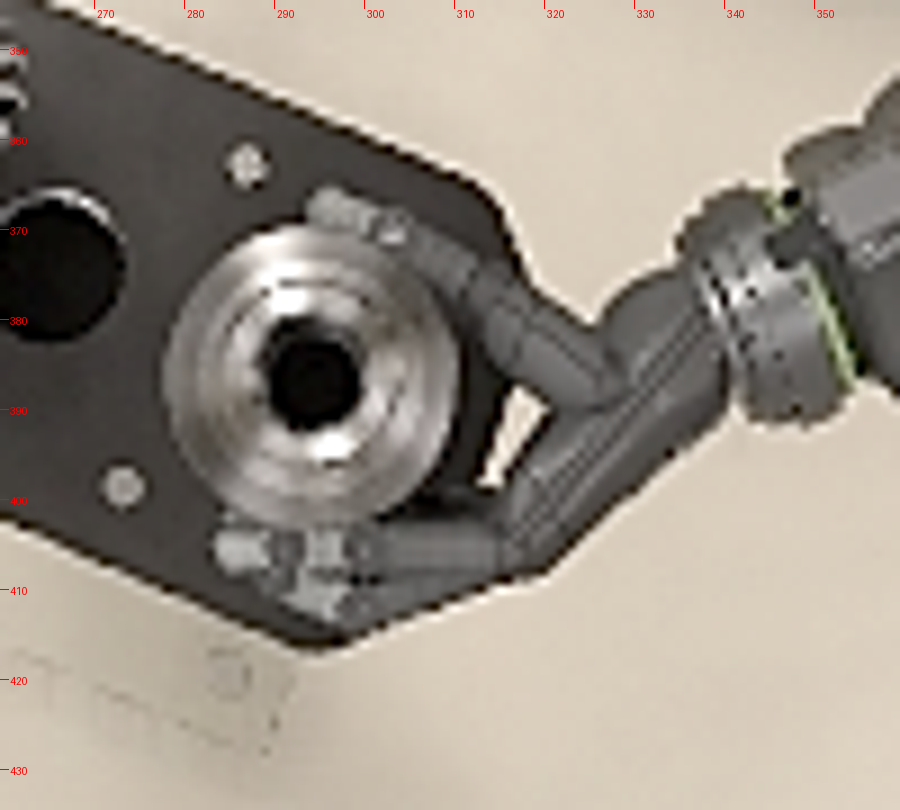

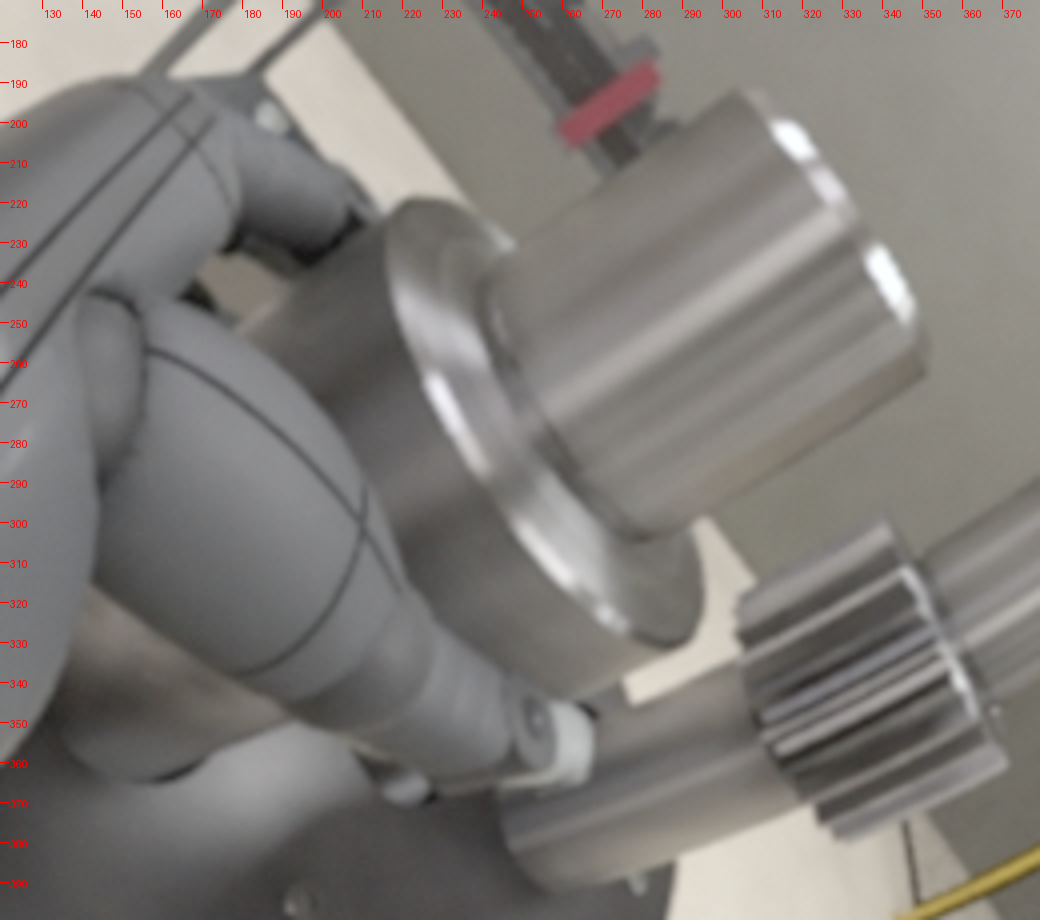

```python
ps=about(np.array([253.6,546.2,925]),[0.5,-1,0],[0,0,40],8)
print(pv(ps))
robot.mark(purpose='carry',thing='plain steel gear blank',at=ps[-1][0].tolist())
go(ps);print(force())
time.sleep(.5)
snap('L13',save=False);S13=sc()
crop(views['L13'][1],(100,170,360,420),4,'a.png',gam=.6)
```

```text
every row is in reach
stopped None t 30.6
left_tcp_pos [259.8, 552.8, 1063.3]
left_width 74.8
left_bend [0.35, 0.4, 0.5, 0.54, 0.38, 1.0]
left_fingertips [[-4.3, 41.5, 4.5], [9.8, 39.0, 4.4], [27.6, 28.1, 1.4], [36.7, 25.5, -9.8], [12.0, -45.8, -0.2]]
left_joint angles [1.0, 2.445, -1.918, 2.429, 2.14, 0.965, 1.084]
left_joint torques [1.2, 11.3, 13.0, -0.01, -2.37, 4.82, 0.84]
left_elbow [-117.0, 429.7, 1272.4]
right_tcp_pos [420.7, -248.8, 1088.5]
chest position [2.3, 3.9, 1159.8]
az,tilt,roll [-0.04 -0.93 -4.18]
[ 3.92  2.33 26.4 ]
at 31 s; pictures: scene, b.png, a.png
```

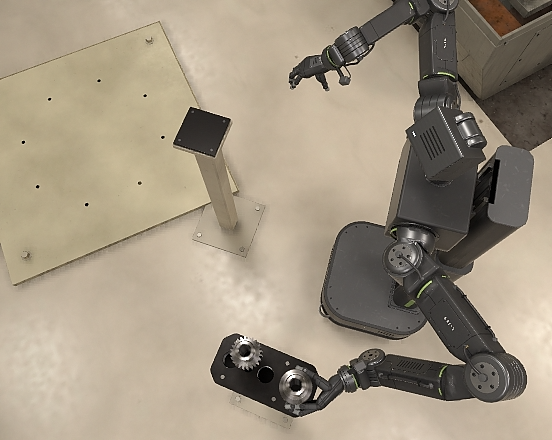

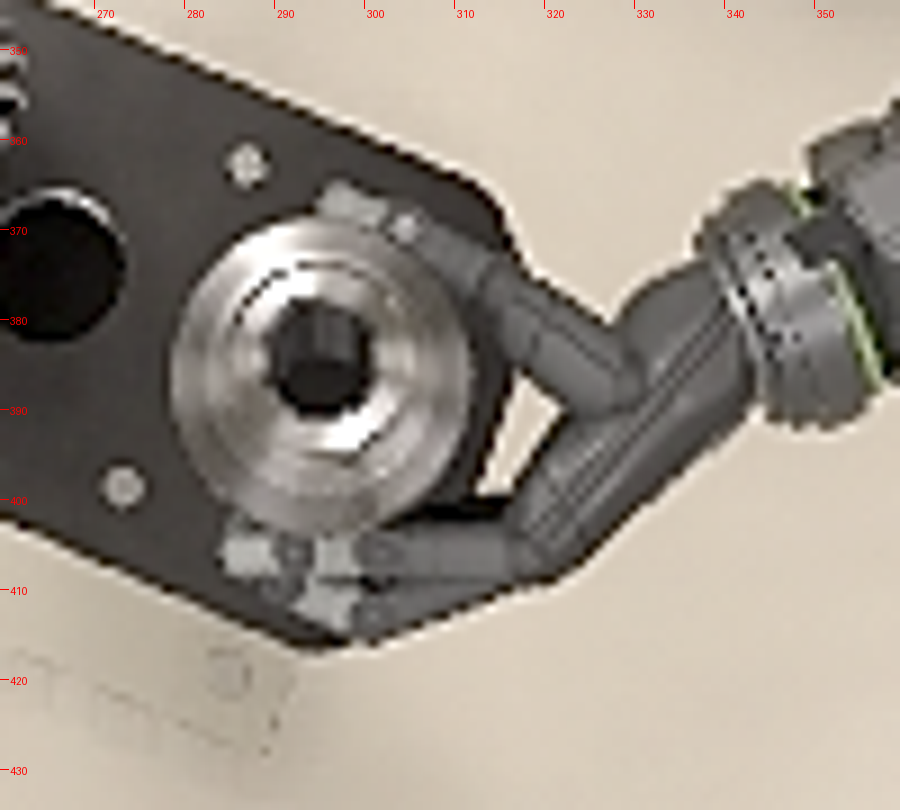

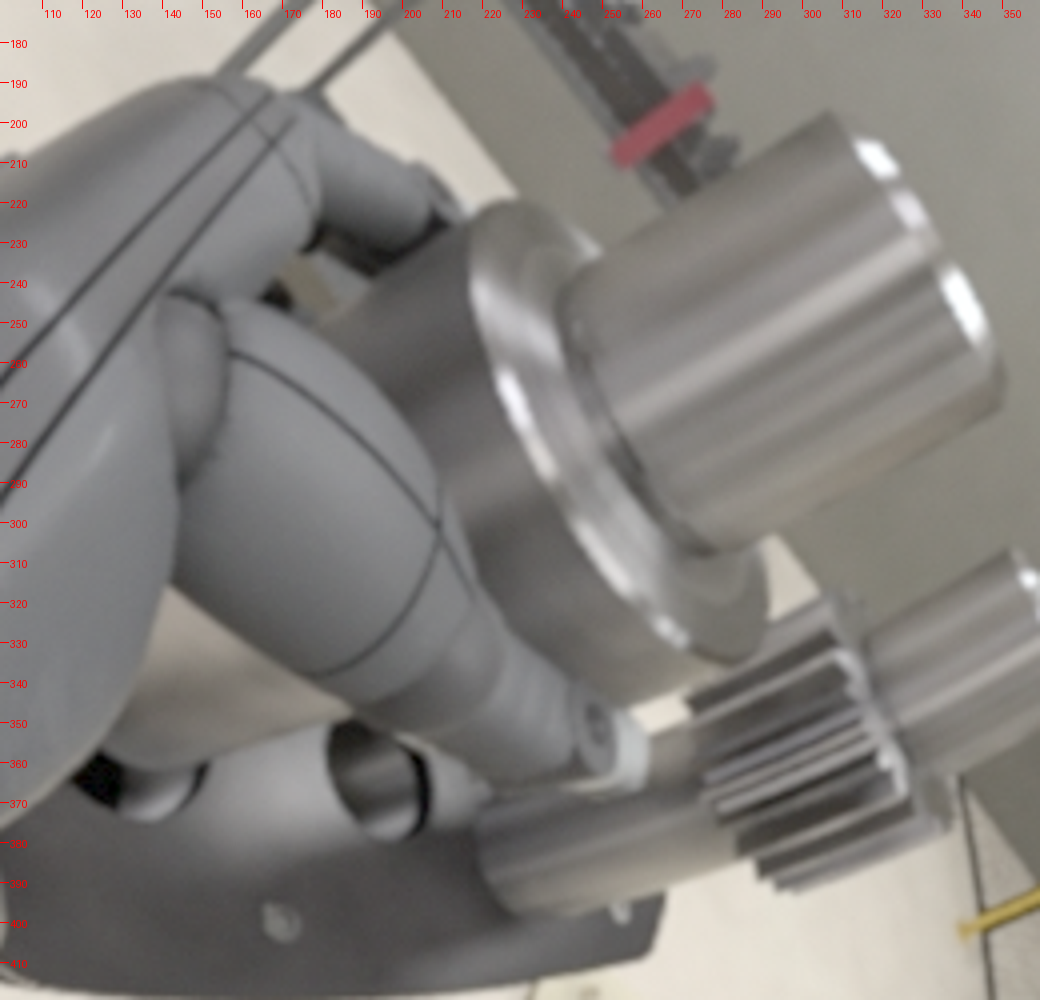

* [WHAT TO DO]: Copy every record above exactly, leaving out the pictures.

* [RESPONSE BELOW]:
```python
ps=about(np.array([253.6,546.2,925]),[0.5,-1,0],[0,0,40],8)
print(pv(ps))
robot.mark(purpose='carry',thing='plain steel gear blank',at=ps[-1][0].tolist())
go(ps);print(force())
time.sleep(.5)
snap('L13',save=False);S13=sc()
crop(views['L13'][1],(100,170,360,420),4,'a.png',gam=.6)
```

```text
every row is in reach
stopped None t 30.6
left_tcp_pos [259.8, 552.8, 1063.3]
left_width 74.8
left_bend [0.35, 0.4, 0.5, 0.54, 0.38, 1.0]
left_fingertips [[-4.3, 41.5, 4.5], [9.8, 39.0, 4.4], [27.6, 28.1, 1.4], [36.7, 25.5, -9.8], [12.0, -45.8, -0.2]]
left_joint angles [1.0, 2.445, -1.918, 2.429, 2.14, 0.965, 1.084]
left_joint torques [1.2, 11.3, 13.0, -0.01, -2.37, 4.82, 0.84]
left_elbow [-117.0, 429.7, 1272.4]
right_tcp_pos [420.7, -248.8, 1088.5]
chest position [2.3, 3.9, 1159.8]
az,tilt,roll [-0.04 -0.93 -4.18]
[ 3.92  2.33 26.4 ]
at 31 s; pictures: scene, b.png, a.png
```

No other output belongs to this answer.